Talley initially tried working as a receptionist but it was “too tragic”, as he says with the trademark drama that defines his overwrought writing style. “I was tall, thin, and adored by all who met me,” he writes at one point. Answering phones was never going to cut it as a career for a man who cheerfully admits to being an unapologetic snob and drops famous names like hailstones throughout his memoir.
He was close friends with Karl Lagerfeld for decades, until he was tragically cancelled. He socialised with Andy Warhol, Bianca Jagger, Naomi Campbell, Lee Bouvier Radziwill (sister of Jackie Onassis), Princess Gloria von Thurn und Taxis, Marc Jacobs, Manolo Blahnik and literally dozens of others. (Blahnik wrote the cover blurb.)
Expense accounts
His dedication to fashion led first to a job as Paris correspondent for Women’s Wear Daily (WWD), and then as creative director at American Vogue. It’s the insider descriptions of both this rarefied world of fashion and of working in magazine journalism during an era of astonishing expense accounts that make his memoir such an addictive read.
Fashion houses were run like mini empires. The designers bankrolled their friends, “muses” and, even in the case of Karl Lagerfeld, their antique dealer. It appeared the ethical boundaries all but vanished between designers and the fashion journalists like Talley who covered them.
At one designer’s house, for example, Talley snorts a line of coke “to be polite to my host”. When Lagerfeld invited him to stay at Christmas, he flew him to Paris by Concorde, and had his personal driver meet Talley at the airport to drive to the country mansion. Talley’s Christmas gift was a personalised Fabergé pin with his initials written in diamonds. Another of Lagerfeld’s villas, which Talley often visited, had an Olympic-sized swimming pool where “you could hear music underwater”. All this is breezily related without a shred of embarrassment.
Mind you, Condé Nast itself was crazily extravagant with money towards its staff. In 1988 the company gave him an interest-free loan to buy a house for his grandmother.
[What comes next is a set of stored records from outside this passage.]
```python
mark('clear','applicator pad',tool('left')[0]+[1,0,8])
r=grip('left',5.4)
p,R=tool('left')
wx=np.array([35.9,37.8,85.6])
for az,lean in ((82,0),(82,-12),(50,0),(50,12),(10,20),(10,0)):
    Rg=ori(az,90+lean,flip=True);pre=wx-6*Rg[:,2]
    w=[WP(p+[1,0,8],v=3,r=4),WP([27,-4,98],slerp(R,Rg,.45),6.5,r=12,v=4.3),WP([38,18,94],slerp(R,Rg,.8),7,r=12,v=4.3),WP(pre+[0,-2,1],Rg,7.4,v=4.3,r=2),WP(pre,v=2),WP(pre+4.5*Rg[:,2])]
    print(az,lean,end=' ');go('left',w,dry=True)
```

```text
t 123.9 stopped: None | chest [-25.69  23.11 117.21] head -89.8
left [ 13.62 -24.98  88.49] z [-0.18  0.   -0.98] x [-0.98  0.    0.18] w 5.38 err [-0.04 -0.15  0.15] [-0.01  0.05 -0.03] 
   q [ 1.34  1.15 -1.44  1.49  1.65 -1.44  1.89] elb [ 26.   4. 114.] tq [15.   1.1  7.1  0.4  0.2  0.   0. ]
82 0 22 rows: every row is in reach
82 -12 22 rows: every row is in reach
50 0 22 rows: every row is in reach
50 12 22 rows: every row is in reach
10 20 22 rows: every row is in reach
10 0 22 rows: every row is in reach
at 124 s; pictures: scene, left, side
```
When he worked for Vogue in Paris, it paid for his grand apartment by Les Invalides, his restaurant bills and his significant dry-cleaning bills, as well as a personal assistant who doubled as his on-call driver. Ah, those were the astounding moneyed days to be a journalist.
Hatchet job
The person who receives almost as much air time in this memoir as Talley is Anna Wintour, his editor at American Vogue, where she still presides. Wintour gets an entire chapter to herself, and she probably needed to have her trademark sunglasses on to hide behind while she read it. Talley was gradually frozen out from his job at Vogue by Wintour, and it’s impossible to read his exposé of her as anything but a form of public revenge.
As a hatchet job it’s pretty spectacular. These are a few samples of very, very many:
“Simple human kindness. No, she is not capable.”
“The Empress Wintour, in her power, has disappointed me in her humanity.”
“There are so many people who worked for her and suffered huge emotional scarring. Women and men, designers, photographers, stylists; the list is endless.”
For years, Talley personally assisted Wintour in her choice of designer outfit and accessories to wear to the Met Ball, to which she alone invites all guests; a night of ultimate “optics” of her power. He annually attended these fittings. “If she asks me to attend her couture fitting after this book is published, I will be surprised,” he writes. Me too!
Aside from all the gossip, name-dropping and insider information in this memoir, we are reminded that Talley was the only prominent black man in fashion journalism from 1988 to the appointment of Edward Enniful as editor of British Vogue in 2017. That disgraceful and unpalatable fact alone makes his story all the more relevant today, and Talley’s achievements so remarkable.